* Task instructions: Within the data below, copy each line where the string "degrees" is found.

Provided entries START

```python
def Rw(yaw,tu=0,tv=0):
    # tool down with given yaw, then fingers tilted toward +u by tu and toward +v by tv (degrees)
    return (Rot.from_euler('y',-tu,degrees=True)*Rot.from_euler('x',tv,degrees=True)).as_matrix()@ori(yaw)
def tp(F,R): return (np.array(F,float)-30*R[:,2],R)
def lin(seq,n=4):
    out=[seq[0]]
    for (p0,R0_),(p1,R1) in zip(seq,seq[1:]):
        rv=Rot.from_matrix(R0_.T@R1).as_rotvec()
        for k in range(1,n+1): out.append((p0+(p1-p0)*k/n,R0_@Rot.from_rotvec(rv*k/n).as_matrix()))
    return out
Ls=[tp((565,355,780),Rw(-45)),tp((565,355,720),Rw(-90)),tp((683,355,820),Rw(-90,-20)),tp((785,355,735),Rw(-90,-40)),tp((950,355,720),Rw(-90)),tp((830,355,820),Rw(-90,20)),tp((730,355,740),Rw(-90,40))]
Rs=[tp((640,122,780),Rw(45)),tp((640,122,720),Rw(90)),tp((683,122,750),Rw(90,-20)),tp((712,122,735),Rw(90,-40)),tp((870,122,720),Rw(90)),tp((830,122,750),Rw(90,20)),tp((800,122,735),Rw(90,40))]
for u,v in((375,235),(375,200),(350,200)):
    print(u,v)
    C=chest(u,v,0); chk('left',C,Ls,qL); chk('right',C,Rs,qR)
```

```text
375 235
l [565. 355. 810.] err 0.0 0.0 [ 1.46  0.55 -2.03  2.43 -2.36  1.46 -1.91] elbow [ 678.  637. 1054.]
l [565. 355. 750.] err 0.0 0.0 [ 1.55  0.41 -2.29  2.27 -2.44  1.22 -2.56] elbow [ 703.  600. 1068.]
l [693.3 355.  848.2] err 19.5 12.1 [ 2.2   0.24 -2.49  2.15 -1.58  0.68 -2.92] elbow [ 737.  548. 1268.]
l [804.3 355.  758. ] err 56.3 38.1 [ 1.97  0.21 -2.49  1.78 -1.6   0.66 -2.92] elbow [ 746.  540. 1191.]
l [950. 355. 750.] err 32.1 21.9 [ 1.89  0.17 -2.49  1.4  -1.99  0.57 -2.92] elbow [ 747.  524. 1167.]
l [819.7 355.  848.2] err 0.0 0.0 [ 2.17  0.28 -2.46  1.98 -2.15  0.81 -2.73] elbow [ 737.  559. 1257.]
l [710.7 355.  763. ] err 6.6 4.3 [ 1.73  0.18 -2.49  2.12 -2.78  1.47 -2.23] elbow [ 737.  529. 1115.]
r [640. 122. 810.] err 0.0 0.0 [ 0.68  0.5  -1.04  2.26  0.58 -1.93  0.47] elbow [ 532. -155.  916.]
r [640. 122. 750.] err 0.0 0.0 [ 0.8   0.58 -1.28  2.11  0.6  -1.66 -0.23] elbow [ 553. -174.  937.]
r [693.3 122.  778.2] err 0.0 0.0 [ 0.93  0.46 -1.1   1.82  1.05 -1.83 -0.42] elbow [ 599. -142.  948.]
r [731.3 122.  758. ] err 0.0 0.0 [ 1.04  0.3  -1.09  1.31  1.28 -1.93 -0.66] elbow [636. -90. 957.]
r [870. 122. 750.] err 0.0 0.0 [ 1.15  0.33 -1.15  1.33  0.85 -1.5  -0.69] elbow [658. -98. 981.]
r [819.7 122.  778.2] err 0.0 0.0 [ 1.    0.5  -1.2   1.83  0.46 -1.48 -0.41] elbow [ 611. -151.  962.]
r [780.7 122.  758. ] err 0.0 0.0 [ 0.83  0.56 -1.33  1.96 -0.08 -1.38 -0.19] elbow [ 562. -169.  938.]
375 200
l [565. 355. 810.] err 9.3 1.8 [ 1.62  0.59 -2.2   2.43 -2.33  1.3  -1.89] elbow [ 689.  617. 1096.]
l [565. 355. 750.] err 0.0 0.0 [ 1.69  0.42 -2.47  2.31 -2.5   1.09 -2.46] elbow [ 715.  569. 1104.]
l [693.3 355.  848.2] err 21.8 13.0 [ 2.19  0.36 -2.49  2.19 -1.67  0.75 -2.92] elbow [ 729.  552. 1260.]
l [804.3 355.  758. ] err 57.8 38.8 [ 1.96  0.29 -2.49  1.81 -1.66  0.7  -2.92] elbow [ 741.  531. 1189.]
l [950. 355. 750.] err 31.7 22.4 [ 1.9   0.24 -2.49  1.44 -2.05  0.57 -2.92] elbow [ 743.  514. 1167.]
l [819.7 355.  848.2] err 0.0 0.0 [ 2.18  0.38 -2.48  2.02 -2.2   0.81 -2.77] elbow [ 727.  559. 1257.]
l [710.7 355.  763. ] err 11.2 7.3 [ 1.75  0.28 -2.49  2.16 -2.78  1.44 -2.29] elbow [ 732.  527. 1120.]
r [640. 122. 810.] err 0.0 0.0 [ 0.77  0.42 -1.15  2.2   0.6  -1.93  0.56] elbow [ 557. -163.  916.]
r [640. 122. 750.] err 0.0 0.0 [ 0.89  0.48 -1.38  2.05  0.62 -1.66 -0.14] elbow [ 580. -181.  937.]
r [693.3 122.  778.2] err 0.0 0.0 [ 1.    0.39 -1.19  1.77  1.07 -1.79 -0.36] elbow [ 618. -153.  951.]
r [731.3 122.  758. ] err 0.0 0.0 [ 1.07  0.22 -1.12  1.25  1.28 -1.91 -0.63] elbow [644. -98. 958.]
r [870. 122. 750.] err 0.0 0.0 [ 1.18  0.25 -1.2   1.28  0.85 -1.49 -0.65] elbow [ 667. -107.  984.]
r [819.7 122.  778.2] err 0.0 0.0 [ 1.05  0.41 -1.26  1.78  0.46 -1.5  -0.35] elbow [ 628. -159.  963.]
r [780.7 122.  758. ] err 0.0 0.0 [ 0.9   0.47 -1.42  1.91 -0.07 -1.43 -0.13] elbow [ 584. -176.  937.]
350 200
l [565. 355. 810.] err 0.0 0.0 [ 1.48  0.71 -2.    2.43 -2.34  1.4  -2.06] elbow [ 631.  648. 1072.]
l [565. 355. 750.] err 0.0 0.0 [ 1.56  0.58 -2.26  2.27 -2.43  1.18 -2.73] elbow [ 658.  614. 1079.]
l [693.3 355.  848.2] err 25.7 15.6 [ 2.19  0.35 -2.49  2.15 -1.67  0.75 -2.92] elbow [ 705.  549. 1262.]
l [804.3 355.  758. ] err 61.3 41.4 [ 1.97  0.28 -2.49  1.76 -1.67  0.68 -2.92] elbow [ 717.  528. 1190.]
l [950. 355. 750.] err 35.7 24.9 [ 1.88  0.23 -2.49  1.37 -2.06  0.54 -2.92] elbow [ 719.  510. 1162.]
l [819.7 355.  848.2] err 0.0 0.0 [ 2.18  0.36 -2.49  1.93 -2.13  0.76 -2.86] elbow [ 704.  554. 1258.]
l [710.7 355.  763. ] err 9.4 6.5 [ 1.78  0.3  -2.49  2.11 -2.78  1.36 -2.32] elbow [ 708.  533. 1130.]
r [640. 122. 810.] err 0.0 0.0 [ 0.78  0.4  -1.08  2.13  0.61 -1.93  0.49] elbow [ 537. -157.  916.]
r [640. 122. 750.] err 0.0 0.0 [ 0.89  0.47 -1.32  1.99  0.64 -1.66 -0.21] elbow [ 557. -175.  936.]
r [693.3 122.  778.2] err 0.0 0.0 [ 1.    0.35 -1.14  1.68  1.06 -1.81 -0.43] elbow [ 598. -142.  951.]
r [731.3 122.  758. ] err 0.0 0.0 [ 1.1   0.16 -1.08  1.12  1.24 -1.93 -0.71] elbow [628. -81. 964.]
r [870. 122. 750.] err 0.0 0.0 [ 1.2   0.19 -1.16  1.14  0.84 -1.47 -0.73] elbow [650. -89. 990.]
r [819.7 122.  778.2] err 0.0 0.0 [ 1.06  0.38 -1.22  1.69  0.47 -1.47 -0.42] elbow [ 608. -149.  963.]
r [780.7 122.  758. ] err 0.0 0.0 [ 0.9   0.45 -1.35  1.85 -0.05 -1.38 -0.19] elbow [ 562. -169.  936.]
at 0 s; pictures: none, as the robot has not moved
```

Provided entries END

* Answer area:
    # tool down with given yaw, then fingers tilted toward +u by tu and toward +v by tv (degrees)
    return (Rot.from_euler('y',-tu,degrees=True)*Rot.from_euler('x',tv,degrees=True)).as_matrix()@ori(yaw)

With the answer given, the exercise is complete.